田地と家屋を買収した三菱合資会社は、直ちには工場の建設には着手しなかった。大正三年に起こった第一次世界大戦が七年に鎮静化したためである。昭和十年、三菱のタール工場が建設されるまで、貞元に移住した熊西の農業は、三菱と小作の契約を結び十五年余り農業を続けた。買収金をつかんだ戸主は転職をすることなく一生を農業で終わった。

与助茶屋(黒崎街道)

黒崎街道丸山の松並木(現在三菱化成病院の東方)に一軒の茶屋があった。上り下りの旅人は、必ずこの茶屋に足をとめていた。茶屋の主は与助といった。同じ黒崎の熊手町で宿屋をいとなんでいたが、これを長男夫婦にまかせ、孫娘と二人で茶屋を守っていた。 与助は若いころから岡田宮宮司波多野監物に国学を学び歌の一つも詠ずるという風流人であった。  
  
万延元年三月井伊大老を討った志士の一人薩摩の有村次郎左エ門が捕まえられ三月二十日与助は町の人たちとともに見送った。これから時の幕府は諸藩に命じて宿駅の往来を警戒させ浪士の取締りを厳命したが、これは残暑きびしい八月十日の昼下がりのことである。

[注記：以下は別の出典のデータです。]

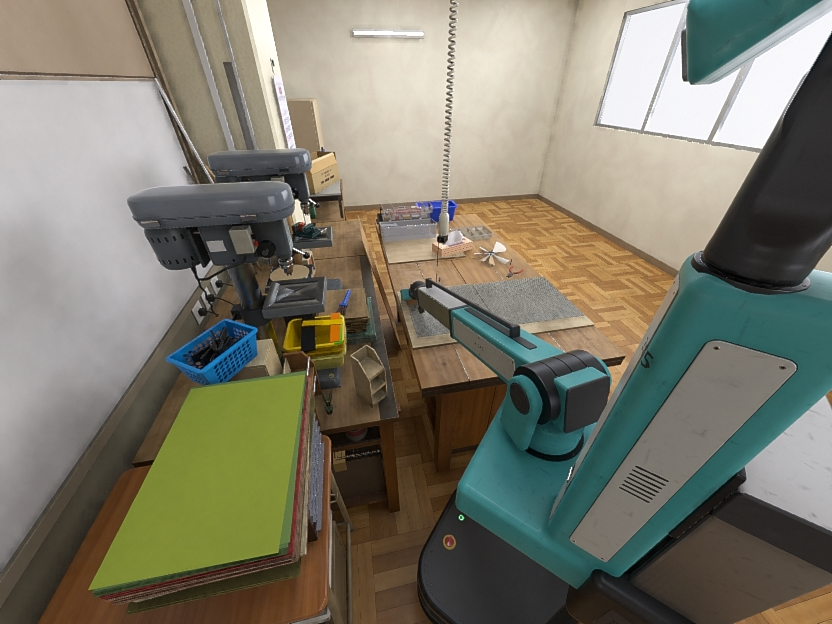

与助茶屋に二十七、八才の浪士風の武士が腰を下した。酒さかなを求めてよしずのかげでもの静かに飲んでいた。その時茶屋の表を通りかかった、底井野郡代の与力都甲小仲太が、ふと浪士を見つけて茶屋に入って来た。なにかに驚いている風であったが、小仲太は与助の差出す茶をすすりながら「浪士の方と見受けるが、当領では取締まりがきびしいので若しものことがあれば、あなたの両親の嘆きは深からん。早々に当領を去られよ」といった。しばらくして浪士は立去ったが、その時、浪士と小仲太の視線がかすかにふれ、涙の玉が光っているのを与助はみた。三日ほどの後、黒崎中橋の目明し新五郎が茶屋にきて筑前の浪士平野次郎が立回っている様子だからと人相書を与助に見せた。与助はそれを見て「あっ~」とおどろいた。それはあの時の浪士 の顔だったからである。しかし、与助はそのことについては何もいわなかった。
与助は後で知ったのだが、あの時の浪士は平野次郎、そして与力の小仲太はその実兄なのであった。